Acute promyelocytic leukemia (APL) is typically treated with anthacycline-based chemotherapy and all-trans retinoic acid (ATRA). Approximately 85–95% of patients achieve complete remission; however, the relapse rate has been reported to be about 30–40%. APL relapse, in general, has been in part attributable to repetitive or prolonged exposure to ATRA and the possibility of additional chromosomal changes, making the disease more refractory to treat (Burry and Seki, 2002). Overall survival in adult acute lymphoblastic leukemia (ALL) is at most 50% and progression rates in high risk pediatric ALL remain at 20–30% (Pui and Evans, 1998). Therefore, developing new therapeutic drugs for refractory or recurrent leukemia is a worthwhile task. Disordered proliferation is one of the characteristics of most malignant tumors. The defective apoptotic pathways play a pivotal role in the risk of mammary tumorigenesis. Multiple genetic alterations in tumor cells affect the regulation of the cell cycle machinery (Hunter and Pines, 1994). Effective chemotherapeutic agents, therefore, may prove to be those that promote both growth arrest and apoptosis. Common pathways of apoptosis implicate critical events like changes in cellular morphology, generation of reactive oxygen species (ROS), activation of caspases as well as increased binding of annexin V. ROS play a important role in cell death by apoptosis or by necrosis (Zhou et al., 2003). For example, chemical agents such as 1-β-D-arabinofuranosylcytosine (ara-C), daunorubicin, and cisplatin were reported to induce ROS and results in apoptosis of HL-60 cells (Ikeda et al., 1999). Mitochondrial respiration is the major biochemical pathway by which O₂⁻ is produced in the cells during oxidative phosphorylation for ATP generation.

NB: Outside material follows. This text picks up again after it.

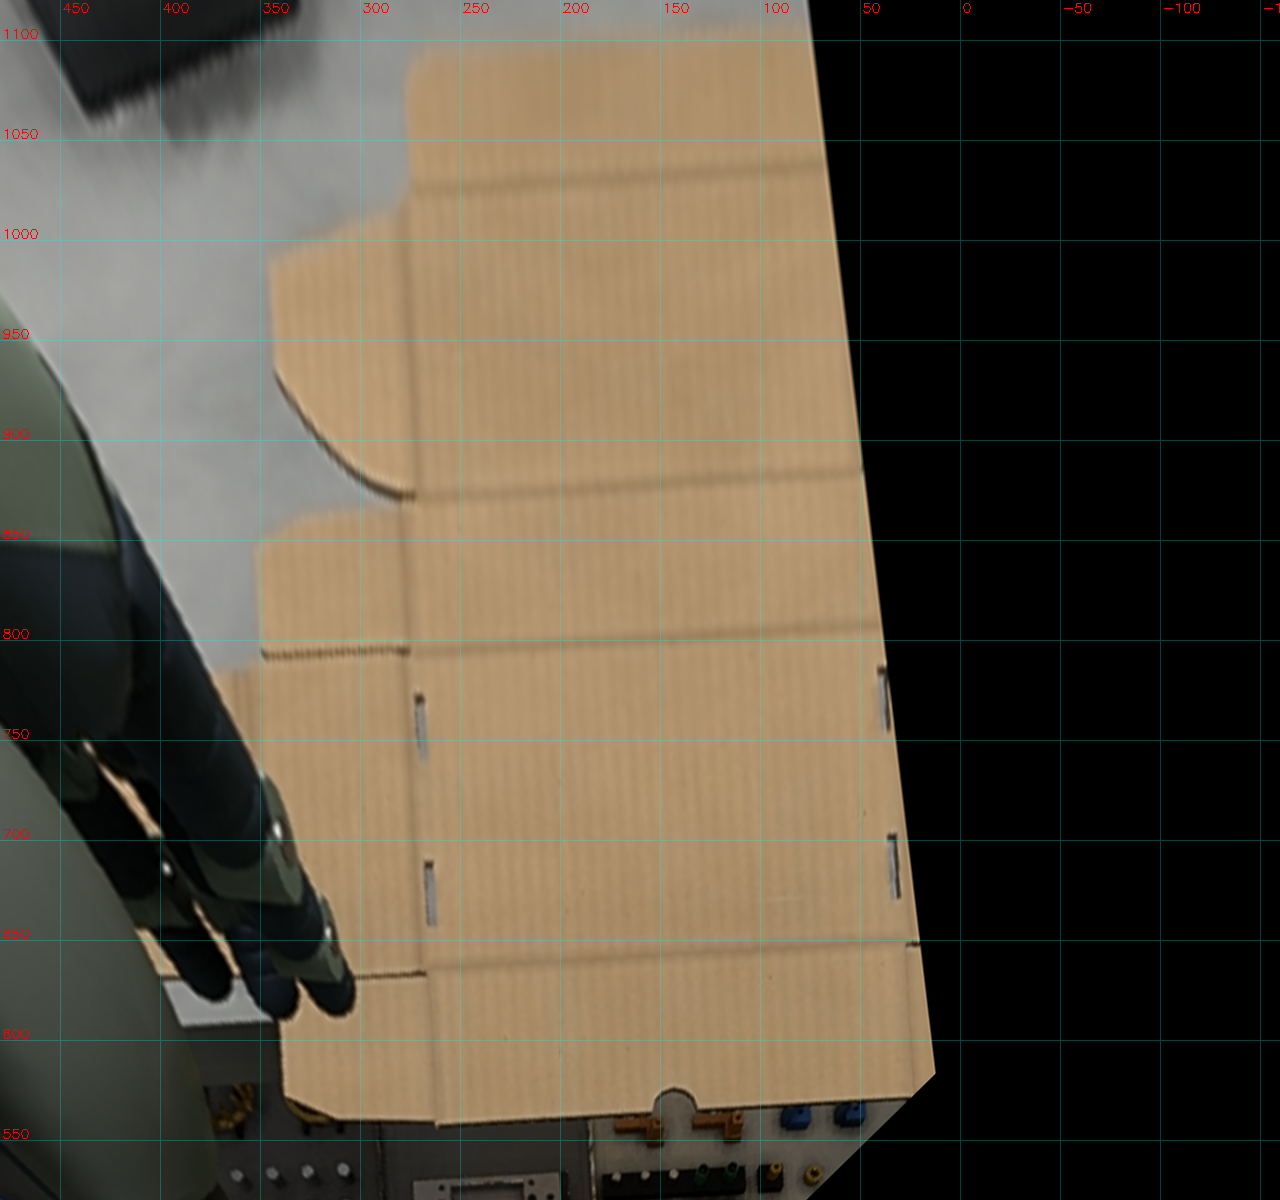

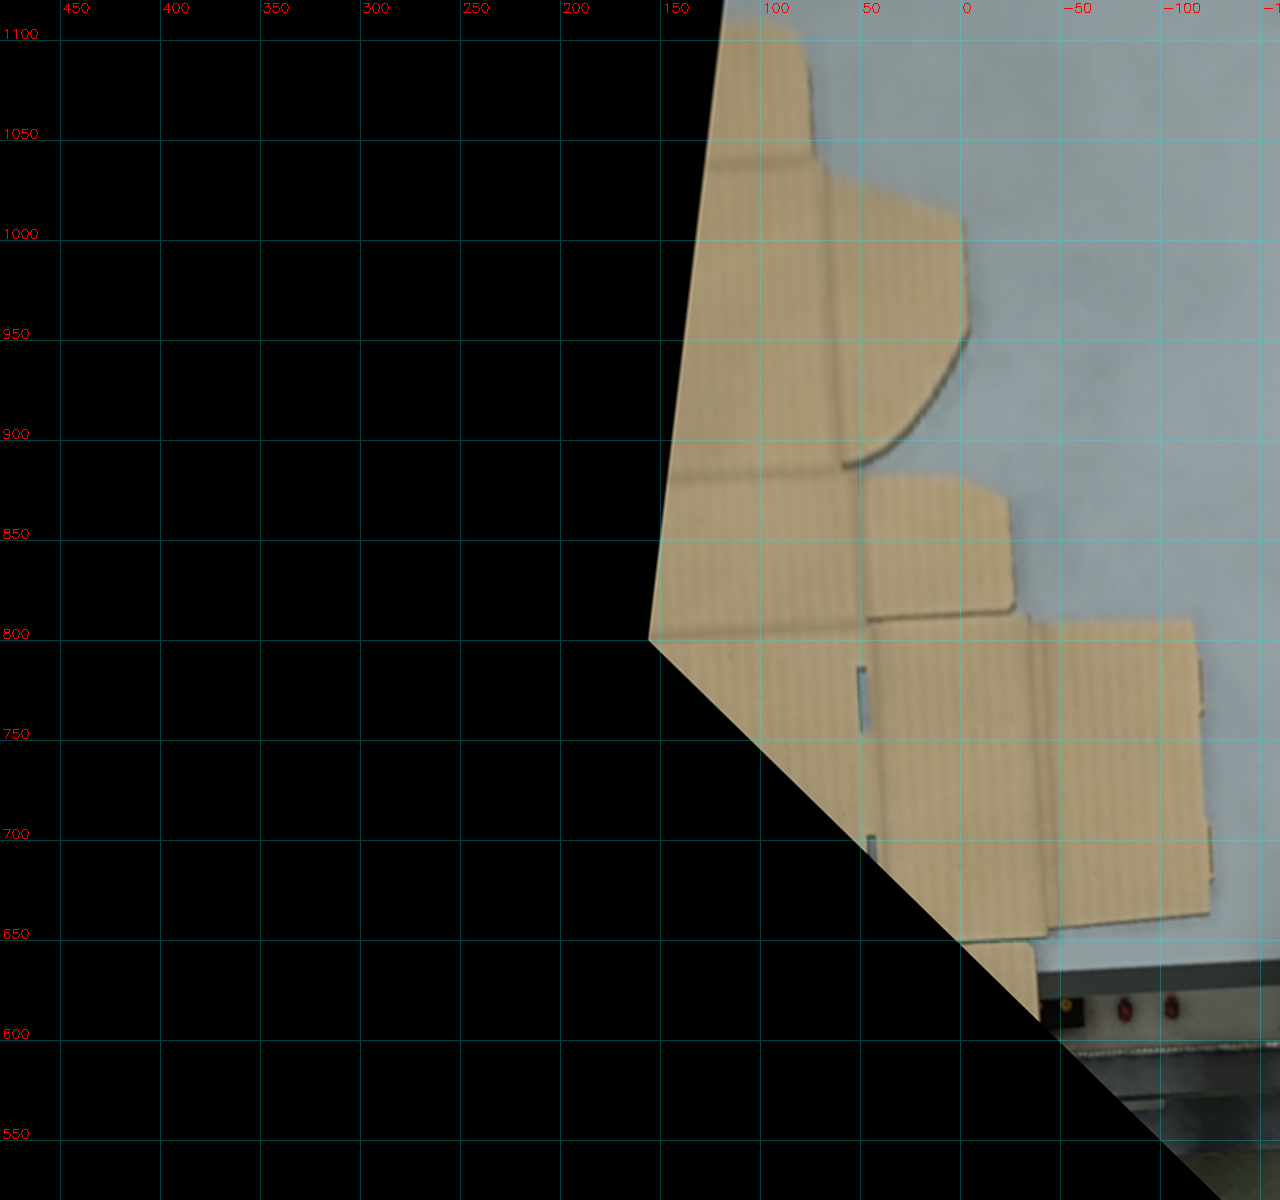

In the present study, we examined the anticancer effect of DPD on leukemia cells; the acute promyelocytic leukemia, HL-60 (p53-null) and lymphoblastic leukemia, Molt-3 (wild type p53) (Jonveaux and Berger, 1991). We evaluated the in vitro effects of DPD on proliferation and induction of apoptosis in leukemia cells. In addition, we examined the in vivo activity of DPD in human leukemia cancer cells HL-60 xenografts. Arsenic trioxide (As₂O₃) can reduce the cell division rates and induce apoptosis in APL, has been shown with efficacy in patients with all-trans retinoic acid (ATRA)-resistant or relapsed APL (Chen et al., 1997, Miller, 2002). It has recently been shown that As₂O₃ may induce apoptosis in non-APL cell lines (Rojewski et al., 2002). Oxidative damage has been suggested to be a key mechanism by which arsenic trioxide cause cell death (Miller, 2002). On the basis of the ability of As₂O₃ to cause exogenous-free radical generation in cells, we expect that its combination with DPD may enhance cytotoxic activity. The present study demonstrated that a combination of As₂O₃ with DPD enhances the cytotoxic activity in HL-60 cells as compared to that of As₂O₃, or DPD alone. These results suggest that DPD may have potential clinical implications.